Классич. форма романа 18—19 вв. достигает столь же универсального охвата жизненных явлений, как и героич. Э., и гораздо более обстоят. изображения человеческих характеров в их многообразных связях с внешней средой, не в пример ранним формам романа использует опыт драмы в изображении конфликтных коллизий. Вершиной в этом смысле являются романы-трагедии Ф. М. Достоевского, чей «полифонизм» (в трактовке М. М. Бахтина) кардинально противостоит «одноголосию» традиц. Э., и по-своему воспроизводит на высшем уровне эпическую «объективность». Всеведающему безличному рассказчику Э., повествующему о далеком прошлом, в романе противостоит возможность введения разл. повествователей, повествование от первого лица; строгая последовательность в изложении событий героич. Э. («закон хронологической несовместимости») уступает место любым сюжетным деформациям и многоплановости, а в романе 20 в. иногда и субъективизации пространственно-временных представлений, и психологизации самого действия, частично перенесенного в сферу сознания и подсознания.
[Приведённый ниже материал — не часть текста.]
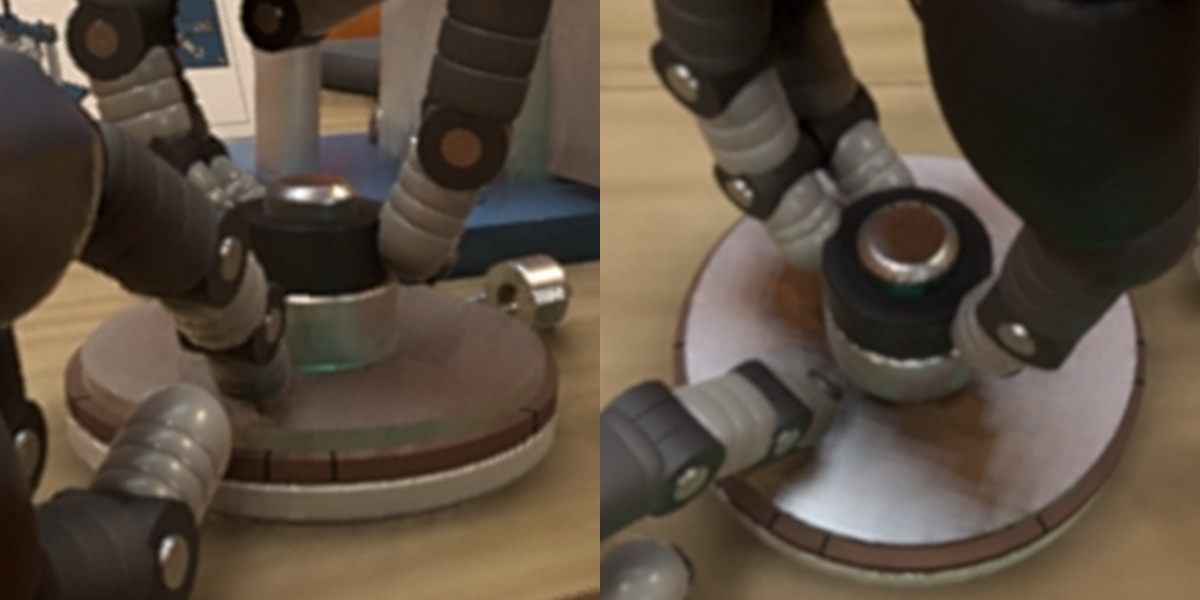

Сложность романной структуры отчасти объясняется трудностями, возникающими перед романистом при осуществлении общеэпич. целей — целостного и широкого изображения мира и человека. Поэтому героич. Э. в известном смысле остается «идеалом» для романа: стремление к эпич. широте понудило Н. В. Гоголя назвать «Мертвые души» поэмой, а успех Л. Н. Толстого в «Войне и мире» в изображении личных судеб героев
933в органич. переплетении с важнейшими историч. событиями привел к применению условного термина «роман-эпопея» (ср. со ст. Эпопея). Даже в модернистском романе, в к-ром конфликт личности и общества приобретает характер абсолютного тупика, стремление к универсальному охвату иногда ведет к использованию героико-эпич. и мифологич. параллелей (напр., в «Улиссе» Дж. Джойса, в стихотв. эпопее «Одиссея» Н. Казандзакиса). Противопоставление героич. Э. романа является важнейшей проблемой теории Э., но в рамках чисто синхронных героич. Э. сопоставим со сказкой, легендой, летописным преданием, а роман — с повестью, новеллой, рассказом. Повесть отличается от романа менее четкой структурой и меньшим «драматизмом», а новелла — меньшим объемом и более узким фоном; рассказ по отношению к новелле отличается, примерно, как повесть от романа, — в основном менее четкими структурными критериями. Новелла как малая форма, с одной стороны, предшествовала развитию классич. формы романа (новелла Возрождения), а с другой — получила развитие в период начинающегося кризиса этой классич. формы (рубеж 19—20 вв.). Необходимо также учитывать соотношение строго эпич. форм с лиро-эпическими, такими, как баллада, романс, поэма.